The AFL-CIO, a national organization that encompasses 56 unions representing more than 12 million workers, said that the boycott will begin October 15, but it would be called off if American Crystal Sugar’s leadership team “returns to the bargaining table in good faith and concludes a contract.”
American Crystal Sugar Vice President Brian Ingulsrud told Twin Cities Business on Tuesday that the company is “mainly focused” on the replacement employees who are “doing a terrific job” of processing this year’s crop of sugar beets. He declined to comment on the proposed product boycott and said that no negotiations with the locked-out workers are scheduled.
News of the planned boycott comes several months after Richard Trumka, president of the AFL-CIO, pledged support on behalf of his national organization for the locked-out workers. The AFL-CIO said at the time that it and the Bakery, Confectionery, Tobacco Workers, and Grain Millers International Union—which represents the locked-out workers—were “escalating their campaign for fairness and justice at the company.”
Trumka said in a Tuesday statement that AFL-CIO members “are proud to stand with the courageous locked-out workers who are responsible for American Crystal Sugar’s profitability and previously strong reputation.” He drew a comparison to the recent National Football League’s referee lockout, saying that “locking out skilled workers who do important, unglamorous work hurts not only the workers, but the bottom line.”
The boycott is not the first step taken by the AFL-CIO in support of the local union. In August, Trumka wrote a letter to members of Congress who received the company’s campaign contributions, urging them to intervene and help end the lockout, according to a report by Minnesota Public Radio.

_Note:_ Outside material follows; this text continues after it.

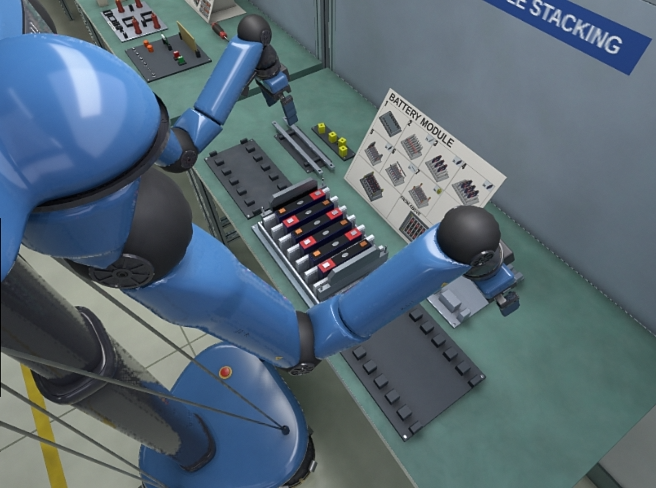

American Crystal Sugar is a farmer-owned co-op and the largest U.S. beet sugar producer. The union representing the locked-out workers has cited language regarding job security and health care benefits as key sticking points in the ongoing labor dispute.
Company officials and union representatives convened in late August to discuss a “return-to-work” agreement—one that would outline how workers would transition back into the company’s work force in the event that a labor contract is ratified. But the two sides were unable to reach a deal.

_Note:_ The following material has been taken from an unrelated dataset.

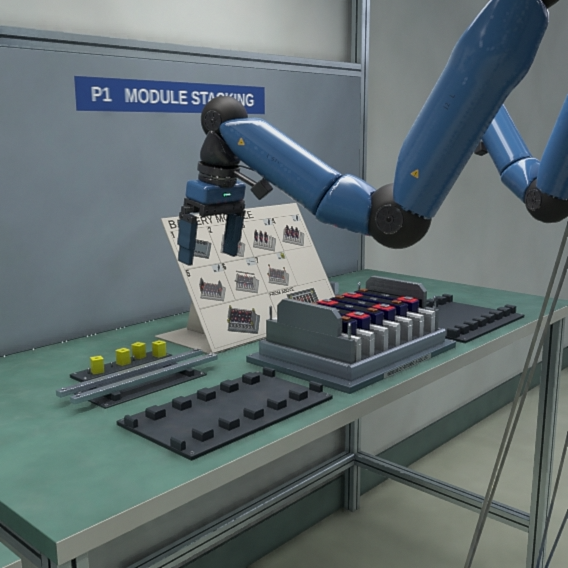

According to a statement that American Crystal Sugar posted online, company and union negotiators also met with a federal mediator on September 5, but no agreement was reached.

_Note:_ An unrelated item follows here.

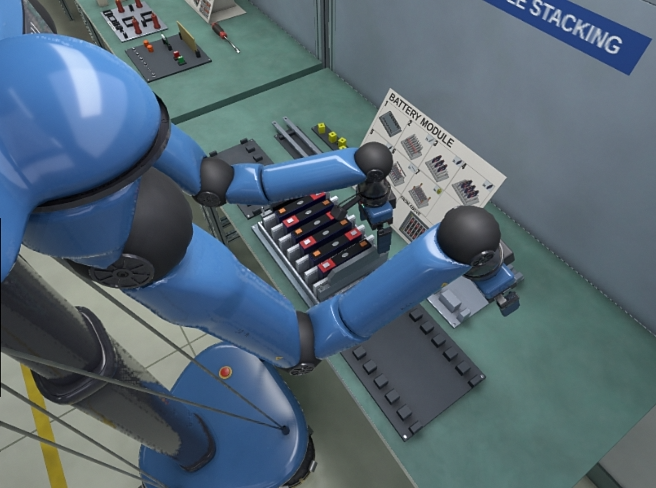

Some of the company’s North Dakota workers in mid-September reportedly appealed to North Dakota’s Supreme Court after being denied unemployment benefits. Lawyers for the company argue that state law prohibits unemployment payments for a lockout or strike, while the locked-out workers’ attorneys contend that the law pertains specifically to situations when employees deliberately withhold labor—and therefore does not apply to locked-out American Crystal Sugar employees who want to work.
Earlier this year, Twin Cities Business Editor in Chief Dale Kurschner traveled to the Red River Valley to learn more about the ongoing and contentious labor dispute. To read the resulting feature story, which was published in the February issue of the magazine, click here.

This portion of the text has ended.